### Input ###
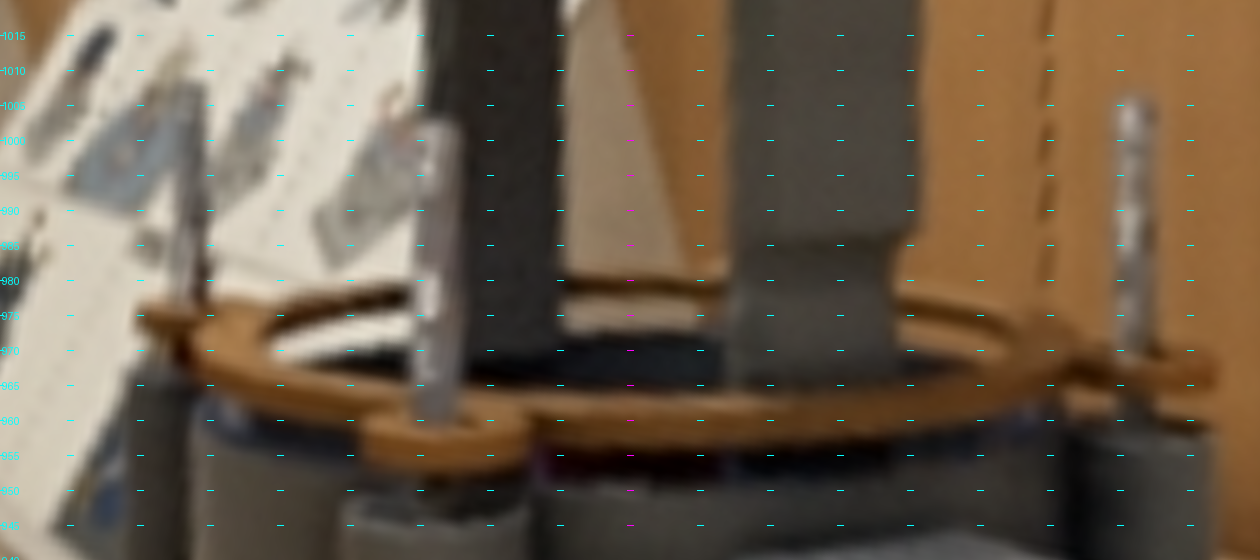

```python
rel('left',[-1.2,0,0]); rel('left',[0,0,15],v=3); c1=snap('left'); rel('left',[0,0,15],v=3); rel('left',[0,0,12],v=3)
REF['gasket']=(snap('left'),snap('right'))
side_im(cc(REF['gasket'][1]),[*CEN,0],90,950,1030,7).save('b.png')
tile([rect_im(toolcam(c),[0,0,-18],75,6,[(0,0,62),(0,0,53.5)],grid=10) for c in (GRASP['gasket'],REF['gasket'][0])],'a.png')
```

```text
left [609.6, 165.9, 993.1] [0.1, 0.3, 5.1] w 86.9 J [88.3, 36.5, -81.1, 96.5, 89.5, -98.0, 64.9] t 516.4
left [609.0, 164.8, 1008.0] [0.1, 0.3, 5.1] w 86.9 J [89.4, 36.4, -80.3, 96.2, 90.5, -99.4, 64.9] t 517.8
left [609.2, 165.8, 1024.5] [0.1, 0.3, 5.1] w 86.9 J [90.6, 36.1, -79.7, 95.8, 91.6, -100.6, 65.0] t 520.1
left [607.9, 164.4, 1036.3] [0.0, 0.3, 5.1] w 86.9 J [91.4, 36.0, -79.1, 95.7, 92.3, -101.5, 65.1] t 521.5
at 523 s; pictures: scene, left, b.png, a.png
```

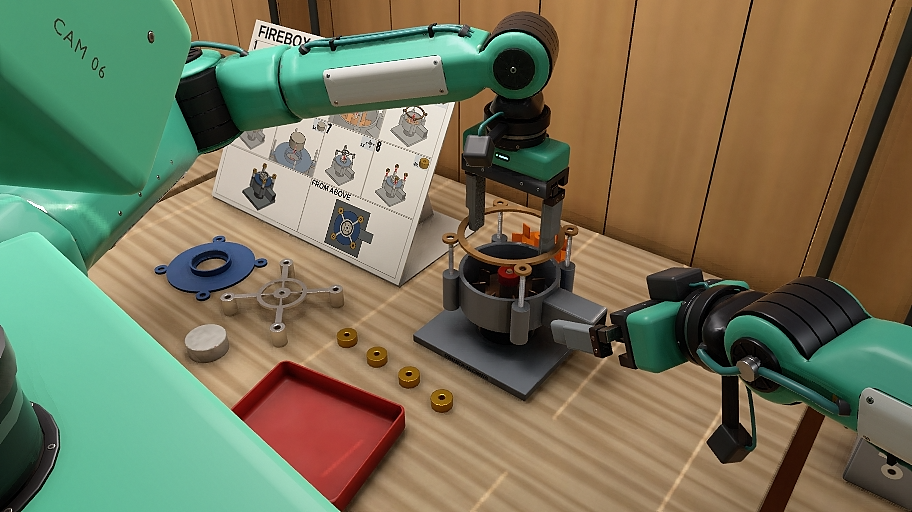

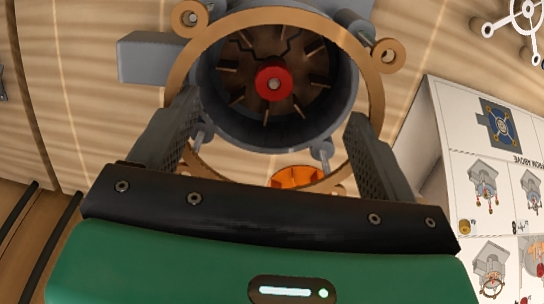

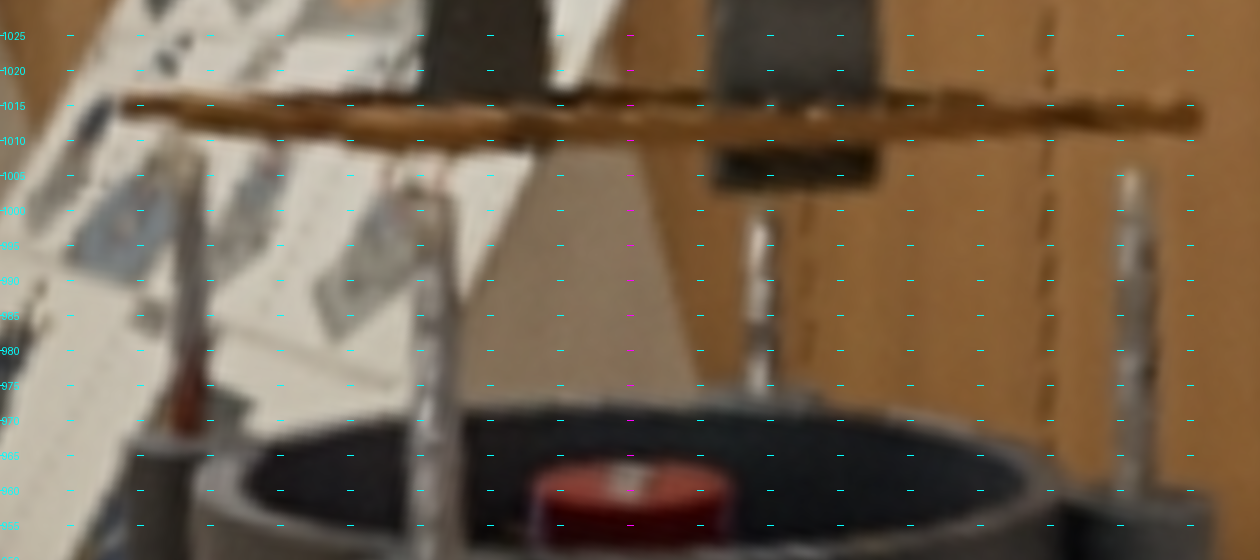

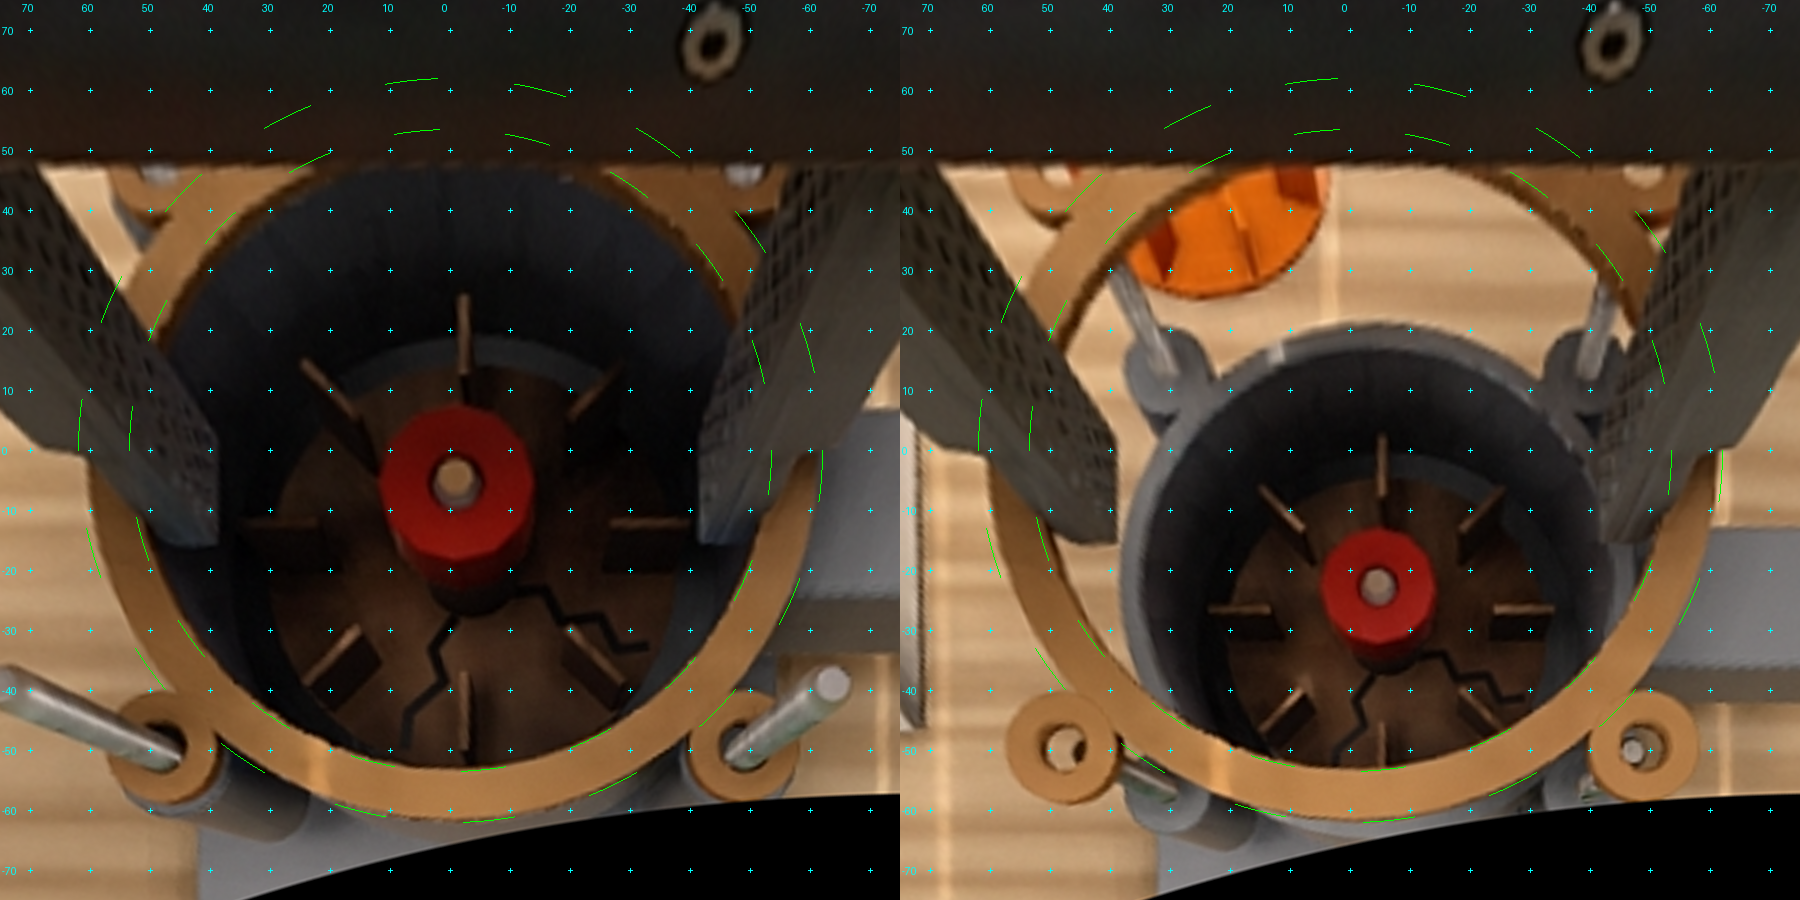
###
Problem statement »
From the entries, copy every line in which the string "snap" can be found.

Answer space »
rel('left',[-1.2,0,0]); rel('left',[0,0,15],v=3); c1=snap('left'); rel('left',[0,0,15],v=3); rel('left',[0,0,12],v=3)
REF['gasket']=(snap('left'),snap('right'))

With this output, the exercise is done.